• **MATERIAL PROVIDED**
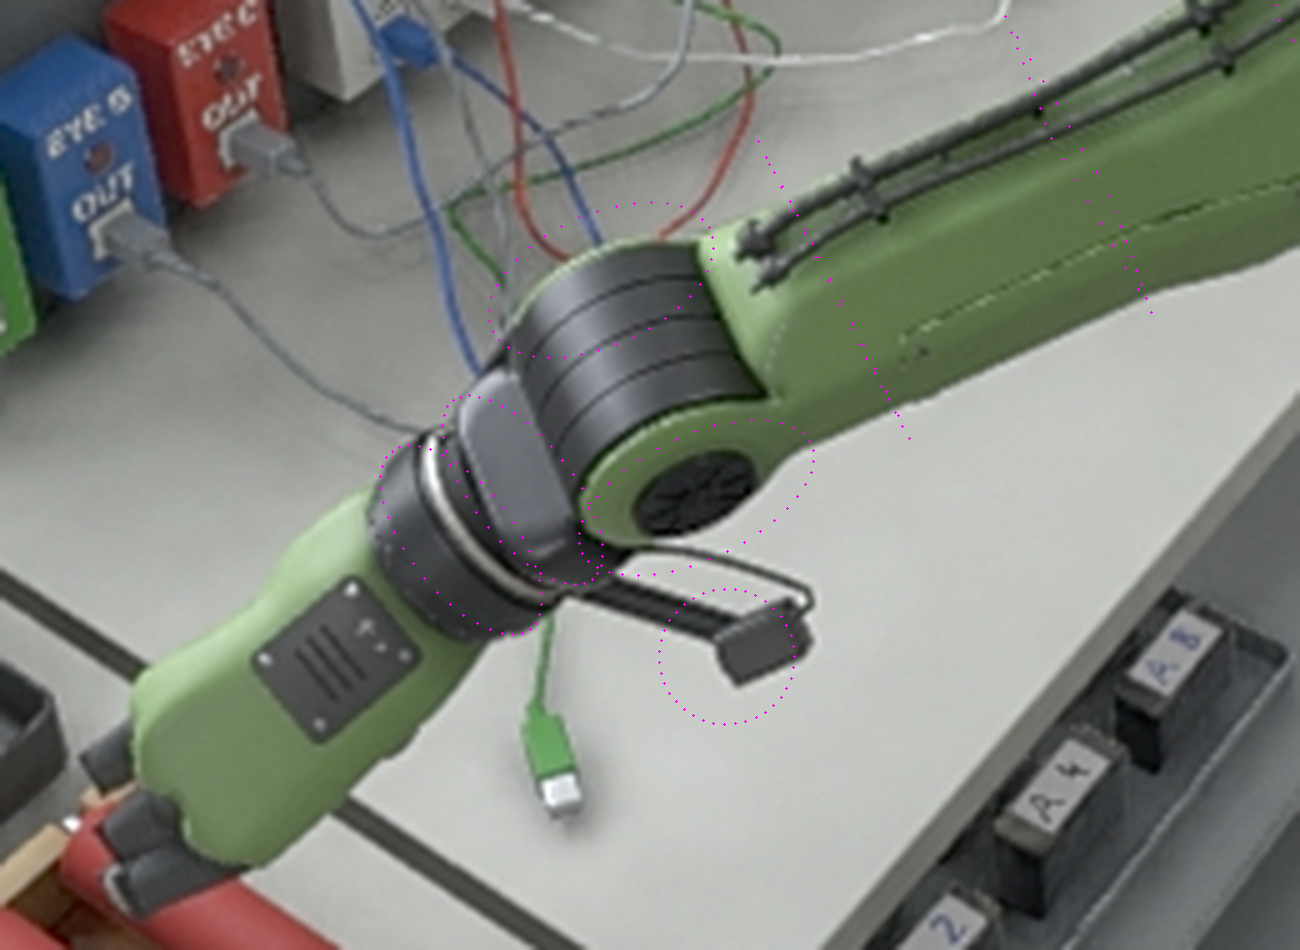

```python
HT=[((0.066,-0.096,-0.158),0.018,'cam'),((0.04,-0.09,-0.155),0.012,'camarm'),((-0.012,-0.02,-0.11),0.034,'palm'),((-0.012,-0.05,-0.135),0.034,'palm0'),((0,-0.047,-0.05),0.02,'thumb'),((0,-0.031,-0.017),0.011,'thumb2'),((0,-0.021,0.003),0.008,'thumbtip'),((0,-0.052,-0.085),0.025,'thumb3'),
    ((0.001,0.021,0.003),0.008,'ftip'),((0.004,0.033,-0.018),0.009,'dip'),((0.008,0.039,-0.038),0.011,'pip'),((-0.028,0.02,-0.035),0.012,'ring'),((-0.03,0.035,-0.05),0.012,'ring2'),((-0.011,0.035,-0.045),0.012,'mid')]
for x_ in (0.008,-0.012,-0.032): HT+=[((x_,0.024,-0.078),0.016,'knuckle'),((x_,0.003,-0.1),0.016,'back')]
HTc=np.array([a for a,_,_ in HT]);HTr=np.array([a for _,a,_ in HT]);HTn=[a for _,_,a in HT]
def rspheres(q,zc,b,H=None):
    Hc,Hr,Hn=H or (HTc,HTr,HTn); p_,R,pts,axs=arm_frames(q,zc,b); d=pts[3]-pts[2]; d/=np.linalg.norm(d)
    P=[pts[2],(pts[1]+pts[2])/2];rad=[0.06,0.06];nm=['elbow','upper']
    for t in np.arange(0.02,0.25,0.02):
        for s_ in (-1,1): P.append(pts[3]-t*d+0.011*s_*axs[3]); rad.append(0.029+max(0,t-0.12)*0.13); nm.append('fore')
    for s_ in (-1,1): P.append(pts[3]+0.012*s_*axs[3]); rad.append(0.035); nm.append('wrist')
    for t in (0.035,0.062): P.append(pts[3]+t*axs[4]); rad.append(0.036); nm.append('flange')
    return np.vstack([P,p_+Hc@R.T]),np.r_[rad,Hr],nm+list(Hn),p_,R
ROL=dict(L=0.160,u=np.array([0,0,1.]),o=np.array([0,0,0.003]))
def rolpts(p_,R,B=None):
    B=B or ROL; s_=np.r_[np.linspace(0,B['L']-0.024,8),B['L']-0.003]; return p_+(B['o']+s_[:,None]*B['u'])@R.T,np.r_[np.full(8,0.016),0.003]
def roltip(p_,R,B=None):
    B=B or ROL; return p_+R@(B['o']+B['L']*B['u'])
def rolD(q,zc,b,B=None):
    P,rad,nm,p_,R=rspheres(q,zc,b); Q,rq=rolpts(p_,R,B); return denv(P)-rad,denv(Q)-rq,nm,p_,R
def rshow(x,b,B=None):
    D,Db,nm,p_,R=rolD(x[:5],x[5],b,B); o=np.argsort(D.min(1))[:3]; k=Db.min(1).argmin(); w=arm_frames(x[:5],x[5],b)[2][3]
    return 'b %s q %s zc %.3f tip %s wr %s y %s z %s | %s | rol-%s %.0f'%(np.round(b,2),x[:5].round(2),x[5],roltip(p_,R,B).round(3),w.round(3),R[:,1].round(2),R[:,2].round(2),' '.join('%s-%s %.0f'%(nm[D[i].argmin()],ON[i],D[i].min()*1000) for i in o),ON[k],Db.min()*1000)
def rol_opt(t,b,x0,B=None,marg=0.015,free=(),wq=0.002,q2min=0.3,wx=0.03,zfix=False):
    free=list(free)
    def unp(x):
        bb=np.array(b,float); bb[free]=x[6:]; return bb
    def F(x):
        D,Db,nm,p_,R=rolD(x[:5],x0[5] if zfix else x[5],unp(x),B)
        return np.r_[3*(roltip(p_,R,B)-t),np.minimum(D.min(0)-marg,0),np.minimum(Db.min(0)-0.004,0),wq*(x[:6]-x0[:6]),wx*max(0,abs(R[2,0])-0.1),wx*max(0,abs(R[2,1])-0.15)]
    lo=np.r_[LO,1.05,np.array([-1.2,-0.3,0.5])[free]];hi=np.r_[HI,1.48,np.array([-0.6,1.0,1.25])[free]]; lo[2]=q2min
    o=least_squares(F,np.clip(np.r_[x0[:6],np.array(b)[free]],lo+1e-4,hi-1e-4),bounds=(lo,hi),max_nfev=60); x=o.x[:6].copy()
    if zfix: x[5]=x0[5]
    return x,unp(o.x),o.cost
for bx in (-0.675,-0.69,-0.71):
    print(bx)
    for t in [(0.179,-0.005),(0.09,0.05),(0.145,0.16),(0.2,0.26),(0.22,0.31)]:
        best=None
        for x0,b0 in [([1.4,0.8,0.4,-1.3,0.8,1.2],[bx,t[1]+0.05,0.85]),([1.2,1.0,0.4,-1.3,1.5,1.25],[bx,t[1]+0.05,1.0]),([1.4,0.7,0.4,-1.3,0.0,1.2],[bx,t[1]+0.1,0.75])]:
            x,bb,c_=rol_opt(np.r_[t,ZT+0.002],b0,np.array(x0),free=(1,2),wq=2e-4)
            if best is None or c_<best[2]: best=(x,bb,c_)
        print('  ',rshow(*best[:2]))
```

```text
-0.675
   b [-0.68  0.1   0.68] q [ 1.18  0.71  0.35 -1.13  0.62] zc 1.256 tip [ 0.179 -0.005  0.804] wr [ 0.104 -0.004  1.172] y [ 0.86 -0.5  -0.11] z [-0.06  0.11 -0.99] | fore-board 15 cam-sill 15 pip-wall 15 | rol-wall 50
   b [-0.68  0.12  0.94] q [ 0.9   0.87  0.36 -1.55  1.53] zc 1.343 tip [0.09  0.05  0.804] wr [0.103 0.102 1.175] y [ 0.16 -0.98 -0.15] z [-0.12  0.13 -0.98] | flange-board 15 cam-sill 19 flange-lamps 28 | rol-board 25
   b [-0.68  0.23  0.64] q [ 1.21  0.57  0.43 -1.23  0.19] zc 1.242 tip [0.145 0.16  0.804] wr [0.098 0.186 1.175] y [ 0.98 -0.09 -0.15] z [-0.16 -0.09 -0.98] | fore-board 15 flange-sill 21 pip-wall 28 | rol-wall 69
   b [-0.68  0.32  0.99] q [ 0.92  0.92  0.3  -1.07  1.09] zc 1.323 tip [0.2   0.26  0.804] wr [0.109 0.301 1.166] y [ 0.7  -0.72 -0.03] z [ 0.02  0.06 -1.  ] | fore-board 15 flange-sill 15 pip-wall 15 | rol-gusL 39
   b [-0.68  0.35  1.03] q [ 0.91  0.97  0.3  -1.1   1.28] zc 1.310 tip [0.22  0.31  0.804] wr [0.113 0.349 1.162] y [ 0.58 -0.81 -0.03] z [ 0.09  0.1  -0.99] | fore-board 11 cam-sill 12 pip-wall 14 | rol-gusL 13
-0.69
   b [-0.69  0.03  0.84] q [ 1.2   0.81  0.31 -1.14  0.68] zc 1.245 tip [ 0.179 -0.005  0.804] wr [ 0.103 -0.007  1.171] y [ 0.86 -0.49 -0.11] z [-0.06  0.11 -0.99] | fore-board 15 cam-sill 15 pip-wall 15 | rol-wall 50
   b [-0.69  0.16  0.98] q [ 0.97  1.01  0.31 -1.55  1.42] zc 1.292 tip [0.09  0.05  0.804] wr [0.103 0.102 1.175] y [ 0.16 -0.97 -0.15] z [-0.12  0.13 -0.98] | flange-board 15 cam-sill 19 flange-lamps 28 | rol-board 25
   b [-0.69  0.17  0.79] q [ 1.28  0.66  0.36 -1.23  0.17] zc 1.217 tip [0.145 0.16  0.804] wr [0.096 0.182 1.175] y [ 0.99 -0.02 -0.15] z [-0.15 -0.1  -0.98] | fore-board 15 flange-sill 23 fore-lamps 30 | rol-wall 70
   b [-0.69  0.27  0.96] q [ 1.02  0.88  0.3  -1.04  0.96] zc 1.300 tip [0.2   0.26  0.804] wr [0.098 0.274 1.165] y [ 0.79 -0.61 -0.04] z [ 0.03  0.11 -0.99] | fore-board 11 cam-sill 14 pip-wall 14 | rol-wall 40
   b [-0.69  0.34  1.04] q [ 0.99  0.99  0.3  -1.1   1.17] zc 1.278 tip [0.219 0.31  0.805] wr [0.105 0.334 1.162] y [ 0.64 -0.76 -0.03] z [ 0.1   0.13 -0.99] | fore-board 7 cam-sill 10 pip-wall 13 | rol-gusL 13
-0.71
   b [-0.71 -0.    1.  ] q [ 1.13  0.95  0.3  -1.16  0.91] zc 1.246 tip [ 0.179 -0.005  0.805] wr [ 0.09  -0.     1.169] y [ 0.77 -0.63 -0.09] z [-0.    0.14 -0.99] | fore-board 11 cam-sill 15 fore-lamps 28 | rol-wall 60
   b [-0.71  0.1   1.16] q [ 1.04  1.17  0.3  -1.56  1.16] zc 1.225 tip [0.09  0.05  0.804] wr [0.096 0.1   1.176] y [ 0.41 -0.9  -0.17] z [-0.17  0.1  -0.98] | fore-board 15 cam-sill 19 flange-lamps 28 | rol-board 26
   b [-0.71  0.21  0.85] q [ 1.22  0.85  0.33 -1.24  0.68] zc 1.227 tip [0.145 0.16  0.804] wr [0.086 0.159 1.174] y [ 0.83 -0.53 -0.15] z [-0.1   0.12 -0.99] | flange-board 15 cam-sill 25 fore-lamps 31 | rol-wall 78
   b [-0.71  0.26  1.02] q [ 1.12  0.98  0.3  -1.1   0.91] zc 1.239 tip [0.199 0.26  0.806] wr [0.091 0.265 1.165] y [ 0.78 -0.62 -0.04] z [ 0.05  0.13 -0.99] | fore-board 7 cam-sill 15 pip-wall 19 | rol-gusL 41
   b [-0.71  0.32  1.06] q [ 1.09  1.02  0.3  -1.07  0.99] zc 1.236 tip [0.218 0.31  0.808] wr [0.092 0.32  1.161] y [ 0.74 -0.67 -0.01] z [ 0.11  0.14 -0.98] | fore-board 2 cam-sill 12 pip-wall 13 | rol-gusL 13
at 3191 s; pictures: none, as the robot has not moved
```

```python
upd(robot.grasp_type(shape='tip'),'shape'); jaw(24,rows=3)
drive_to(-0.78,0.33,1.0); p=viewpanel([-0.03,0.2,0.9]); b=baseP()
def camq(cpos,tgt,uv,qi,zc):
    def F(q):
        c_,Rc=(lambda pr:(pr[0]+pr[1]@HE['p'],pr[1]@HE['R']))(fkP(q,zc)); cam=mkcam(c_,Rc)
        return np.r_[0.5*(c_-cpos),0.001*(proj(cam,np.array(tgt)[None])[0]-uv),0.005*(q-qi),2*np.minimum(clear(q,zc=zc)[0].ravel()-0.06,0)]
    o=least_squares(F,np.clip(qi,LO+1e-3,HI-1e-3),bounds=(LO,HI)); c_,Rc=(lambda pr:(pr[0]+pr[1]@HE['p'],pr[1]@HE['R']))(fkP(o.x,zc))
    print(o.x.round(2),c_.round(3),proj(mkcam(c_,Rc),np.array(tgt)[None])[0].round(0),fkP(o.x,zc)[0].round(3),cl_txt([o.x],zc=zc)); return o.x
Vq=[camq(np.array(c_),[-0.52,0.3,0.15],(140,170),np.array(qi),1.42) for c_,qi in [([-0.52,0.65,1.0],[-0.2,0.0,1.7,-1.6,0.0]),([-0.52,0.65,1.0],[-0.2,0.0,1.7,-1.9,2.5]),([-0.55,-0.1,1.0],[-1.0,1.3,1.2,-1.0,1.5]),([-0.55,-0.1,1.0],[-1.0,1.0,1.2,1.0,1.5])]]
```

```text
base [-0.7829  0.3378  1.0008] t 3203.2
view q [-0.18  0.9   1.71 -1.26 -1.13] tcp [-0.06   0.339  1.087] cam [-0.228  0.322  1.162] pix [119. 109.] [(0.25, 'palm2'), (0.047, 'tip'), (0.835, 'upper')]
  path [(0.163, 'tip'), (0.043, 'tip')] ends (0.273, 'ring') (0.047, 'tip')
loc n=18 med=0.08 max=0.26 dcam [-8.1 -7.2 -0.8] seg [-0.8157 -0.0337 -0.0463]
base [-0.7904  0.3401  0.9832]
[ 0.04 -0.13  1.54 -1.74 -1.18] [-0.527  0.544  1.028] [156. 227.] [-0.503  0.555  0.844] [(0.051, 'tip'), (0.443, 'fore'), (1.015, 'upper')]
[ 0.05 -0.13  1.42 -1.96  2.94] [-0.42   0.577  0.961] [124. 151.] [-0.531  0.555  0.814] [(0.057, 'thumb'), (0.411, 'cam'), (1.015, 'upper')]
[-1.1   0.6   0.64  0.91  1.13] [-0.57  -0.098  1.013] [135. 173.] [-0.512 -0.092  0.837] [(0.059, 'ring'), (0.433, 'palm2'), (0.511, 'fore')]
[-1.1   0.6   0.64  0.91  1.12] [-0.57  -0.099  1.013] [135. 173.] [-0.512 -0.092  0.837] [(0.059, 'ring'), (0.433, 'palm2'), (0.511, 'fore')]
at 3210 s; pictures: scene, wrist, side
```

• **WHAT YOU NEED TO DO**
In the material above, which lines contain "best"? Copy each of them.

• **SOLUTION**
        best=None
            if best is None or c_<best[2]: best=(x,bb,c_)
        print('  ',rshow(*best[:2]))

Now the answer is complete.